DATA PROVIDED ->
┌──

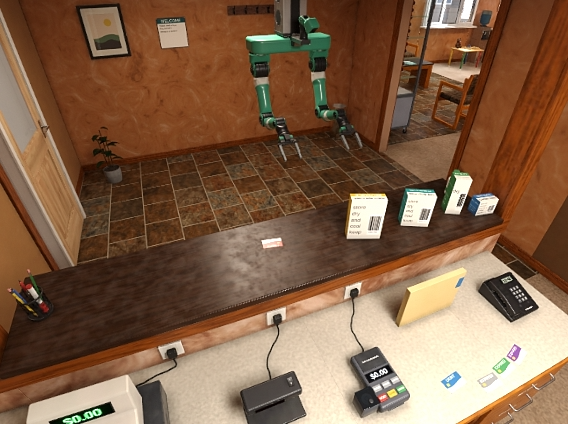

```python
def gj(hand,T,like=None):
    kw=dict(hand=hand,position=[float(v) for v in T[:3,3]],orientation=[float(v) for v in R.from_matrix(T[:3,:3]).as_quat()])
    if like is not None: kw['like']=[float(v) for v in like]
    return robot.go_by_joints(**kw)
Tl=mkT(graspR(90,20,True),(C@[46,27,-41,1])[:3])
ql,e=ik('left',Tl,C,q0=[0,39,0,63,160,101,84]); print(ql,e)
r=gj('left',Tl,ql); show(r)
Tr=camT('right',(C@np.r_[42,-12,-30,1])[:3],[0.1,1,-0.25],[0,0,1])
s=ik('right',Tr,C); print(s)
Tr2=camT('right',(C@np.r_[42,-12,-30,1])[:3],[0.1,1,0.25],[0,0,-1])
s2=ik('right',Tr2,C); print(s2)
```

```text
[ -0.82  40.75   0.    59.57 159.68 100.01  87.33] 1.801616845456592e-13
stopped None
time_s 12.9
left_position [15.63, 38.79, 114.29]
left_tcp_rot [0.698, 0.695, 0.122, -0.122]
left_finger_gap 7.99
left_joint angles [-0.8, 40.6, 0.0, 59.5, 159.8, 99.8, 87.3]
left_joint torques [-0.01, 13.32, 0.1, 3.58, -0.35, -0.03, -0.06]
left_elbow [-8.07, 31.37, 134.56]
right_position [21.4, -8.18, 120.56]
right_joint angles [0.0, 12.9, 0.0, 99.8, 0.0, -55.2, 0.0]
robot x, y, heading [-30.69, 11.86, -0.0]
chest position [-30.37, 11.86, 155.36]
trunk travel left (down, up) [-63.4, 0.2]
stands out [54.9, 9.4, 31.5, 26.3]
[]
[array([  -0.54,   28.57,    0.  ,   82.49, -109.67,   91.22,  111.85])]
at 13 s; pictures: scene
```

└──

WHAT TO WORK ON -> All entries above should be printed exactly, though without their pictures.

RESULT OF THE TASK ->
```python
def gj(hand,T,like=None):
    kw=dict(hand=hand,position=[float(v) for v in T[:3,3]],orientation=[float(v) for v in R.from_matrix(T[:3,:3]).as_quat()])
    if like is not None: kw['like']=[float(v) for v in like]
    return robot.go_by_joints(**kw)
Tl=mkT(graspR(90,20,True),(C@[46,27,-41,1])[:3])
ql,e=ik('left',Tl,C,q0=[0,39,0,63,160,101,84]); print(ql,e)
r=gj('left',Tl,ql); show(r)
Tr=camT('right',(C@np.r_[42,-12,-30,1])[:3],[0.1,1,-0.25],[0,0,1])
s=ik('right',Tr,C); print(s)
Tr2=camT('right',(C@np.r_[42,-12,-30,1])[:3],[0.1,1,0.25],[0,0,-1])
s2=ik('right',Tr2,C); print(s2)
```

```text
[ -0.82  40.75   0.    59.57 159.68 100.01  87.33] 1.801616845456592e-13
stopped None
time_s 12.9
left_position [15.63, 38.79, 114.29]
left_tcp_rot [0.698, 0.695, 0.122, -0.122]
left_finger_gap 7.99
left_joint angles [-0.8, 40.6, 0.0, 59.5, 159.8, 99.8, 87.3]
left_joint torques [-0.01, 13.32, 0.1, 3.58, -0.35, -0.03, -0.06]
left_elbow [-8.07, 31.37, 134.56]
right_position [21.4, -8.18, 120.56]
right_joint angles [0.0, 12.9, 0.0, 99.8, 0.0, -55.2, 0.0]
robot x, y, heading [-30.69, 11.86, -0.0]
chest position [-30.37, 11.86, 155.36]
trunk travel left (down, up) [-63.4, 0.2]
stands out [54.9, 9.4, 31.5, 26.3]
[]
[array([  -0.54,   28.57,    0.  ,   82.49, -109.67,   91.22,  111.85])]
at 13 s; pictures: scene
```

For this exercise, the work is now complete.